You can sell tickets for the experience and offer add-on deals for extra drinks for when customers need to try just a wee dram more of their top pick. Your drink suppliers or the brands themselves should be able to help with tasting notes, or you could even ask them to host the evening. Make it a sit-down event with the host taking customers through the whiskies on a mic to avoid people mingling unsafely.
Get guests started with this Bobby Burns whisky cocktail.
In 2021, the day of romance is on a Sunday, which gives you the chance to turn the whole weekend into a celebration (and create more sales).
Try a loved-up brunch
Valentine’s Day is traditionally celebrated in the evening but why not add something different to your offer? Keep your traditional Valentine’s evening menu to the Saturday night but also put on a Valentine’s brunch on the 14th itself. The market for morning meals is around 66% of the British adult population – 35 million – but demand is twice as strong with younger people. If your venue has a high number of younger customers or you’d like to attract more, a Valentine’s Day brunch could be the answer!
A brunch menu could include fried eggs cooked in a heart mould and brioche French toast cut into hearts with a fruity topping and chocolate hazelnut drizzle. Or try a large stack of heart-shaped American-style pancakes with bacon and maple syrup.
How to make the evening special
Valentine’s Day is an occasion that can actually work well with social distancing as your customers will be couples, so no worries about big groups. Think about arranging two evening sittings if you think you will struggle with space to socially distance properly.
Pre-booking is essential and encourages customers to pre-order. This means you can order appropriate quantities to avoid waste. As part of a Valentine’s set menu, you could include a cocktail or glass of fizz.
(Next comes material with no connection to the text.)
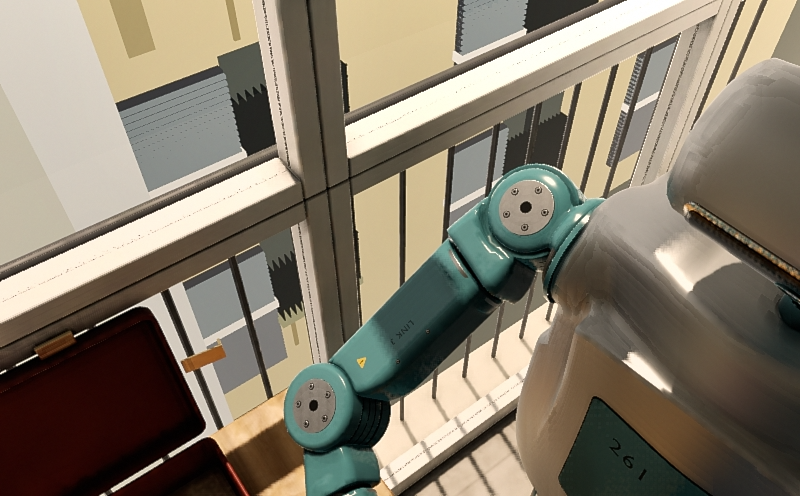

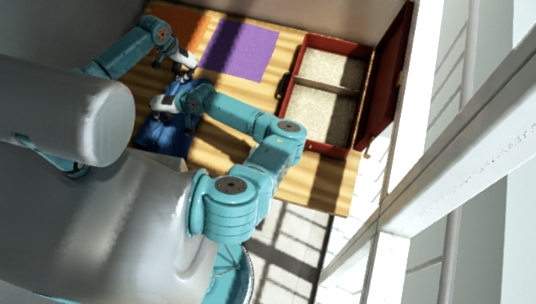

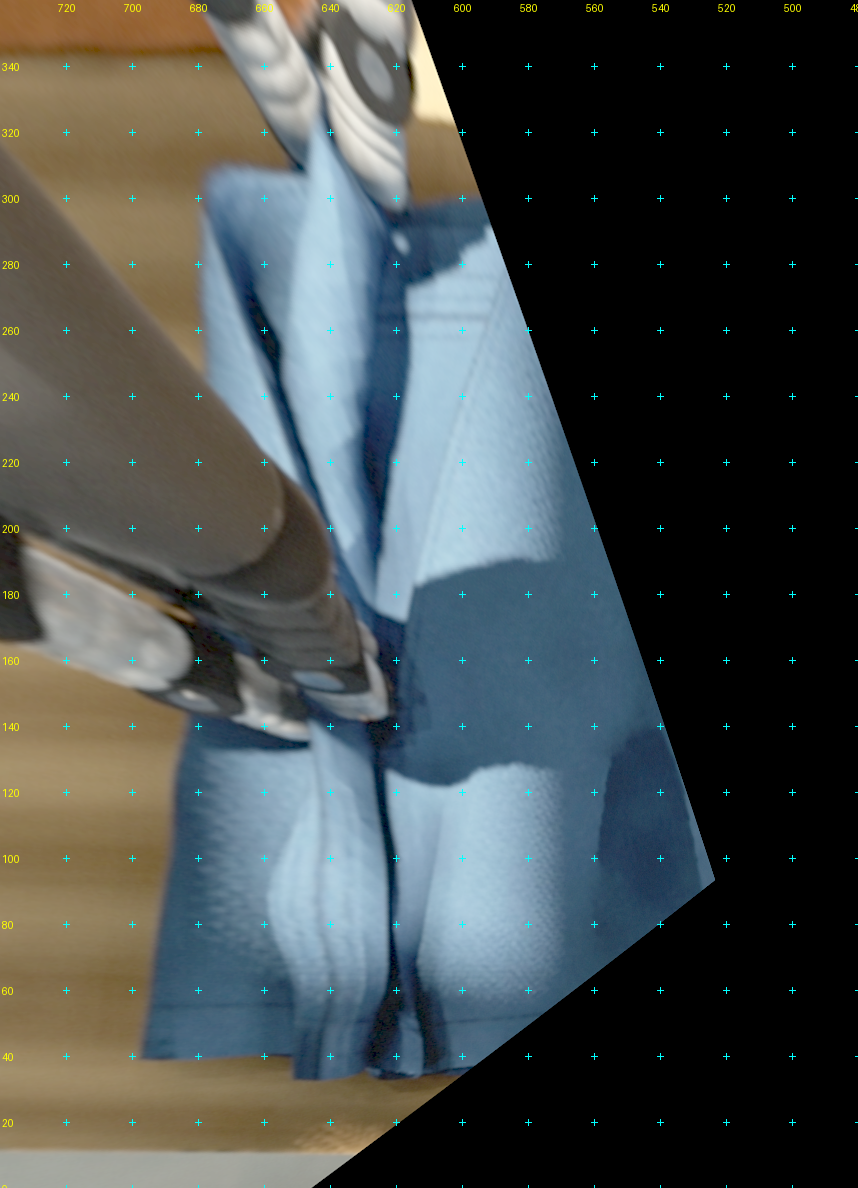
Include a sharing menu for romantic couples to enjoy, without the worry of the Covid-19 risk. For starters, a meze or tapas-style course, followed by a sharing steak with a bowl of chips or dish of dauphinoise potatoes.
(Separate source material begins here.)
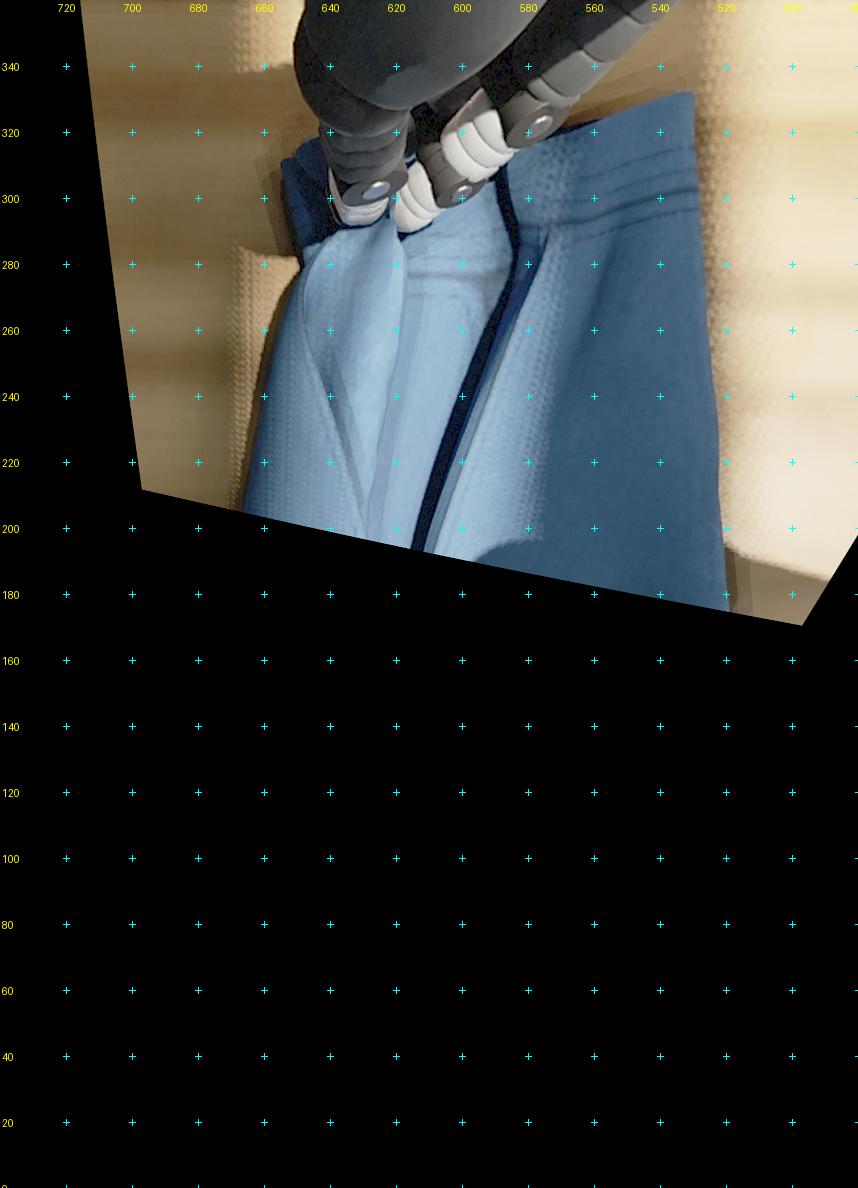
Round off the meal with heart-shaped meringues layered with Chantilly cream and fruit, or chocolate brownies cut into hearts and a scoop of ice cream.
Valentine’s is an ideal occasion to upsell on drinks. Offer some different options to excite customers, such as Tequila Rose. It’s a strawberry cream liqueur with tequila and tastes fantastic on its own as after dinner shots or in a Pink Russian. Try this Valentine’s special cocktail with ice cream and coconut.
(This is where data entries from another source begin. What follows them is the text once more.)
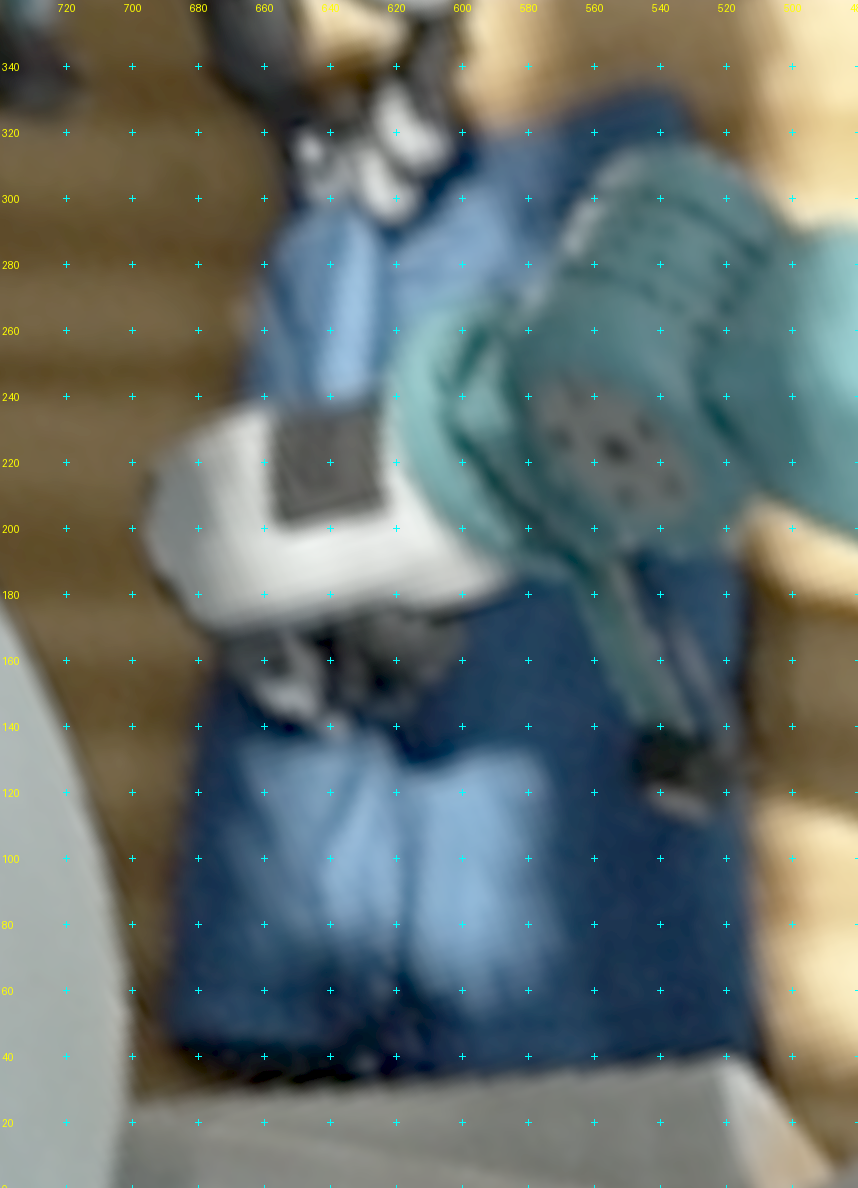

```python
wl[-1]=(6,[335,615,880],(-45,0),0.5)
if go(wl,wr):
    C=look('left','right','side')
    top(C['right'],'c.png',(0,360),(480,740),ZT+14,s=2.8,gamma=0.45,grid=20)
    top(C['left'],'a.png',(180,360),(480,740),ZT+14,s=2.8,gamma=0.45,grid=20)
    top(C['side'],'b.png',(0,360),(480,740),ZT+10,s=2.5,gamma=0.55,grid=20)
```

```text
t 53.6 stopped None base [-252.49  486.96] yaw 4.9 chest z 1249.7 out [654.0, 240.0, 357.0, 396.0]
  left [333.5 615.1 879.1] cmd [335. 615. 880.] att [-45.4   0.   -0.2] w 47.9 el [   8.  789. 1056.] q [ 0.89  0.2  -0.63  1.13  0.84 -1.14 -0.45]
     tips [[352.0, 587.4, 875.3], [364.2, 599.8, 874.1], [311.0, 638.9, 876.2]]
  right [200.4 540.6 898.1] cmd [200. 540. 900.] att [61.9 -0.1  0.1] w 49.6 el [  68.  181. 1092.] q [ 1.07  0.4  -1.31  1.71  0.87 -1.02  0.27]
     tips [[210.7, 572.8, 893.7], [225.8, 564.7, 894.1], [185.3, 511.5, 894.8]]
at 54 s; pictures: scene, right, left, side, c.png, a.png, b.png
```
Another great choice is the new Bombay Bramble, Bombay Sapphire’s blackberry and raspberry gin. Serve with a plain tonic, ice and squeeze of lemon for a gorgeous twist on the G&T.
Chinese New Year
If you haven’t celebrated Chinese New Year in your venue before, make 2021 the year. It’s still one of the most popular cuisines in the UK, so a special celebration will be sure to get interest from current and new customers.
When is it?
The biggest celebration in the Chinese calendar, the New Year starts on Friday 12 February and will run until around 26 February. It’s a common misconception with Westerners that Chinese New Year is just celebrated on one day. It is, in fact, celebrated over a 2-3 week period, which means you can make a real occasion of it.
The year of the...
The Chinese zodiac animal for 2021 is the ox. So, you could get creative with ox cheeks, maybe a slow-cooked stew with star anise. Try this delicious soy braised beef or ox cheek dish.
Or try a simple steamed sea bass with Chinese five spice, ginger and garlic. Use Kikkoman Tamari Gluten Free Soy Sauce to cater for those with gluten allergies and intolerances, too.
Add some colour
Red is traditionally associated with Chinese New Year as it’s believed to keep away the bad spirits, and bring luck and good fortune. Red decorations and tableware, as well as red vegetables such as peppers will bring brilliant colour and vibrancy to your menu.
Match up your Chinese dishes with an Asian beer. A well-known full-bodied lager is Tiger – winner of 40 international awards for quality. It goes particularly well with red meat stir-fries, so it’s ideal for Year of the Ox celebrations.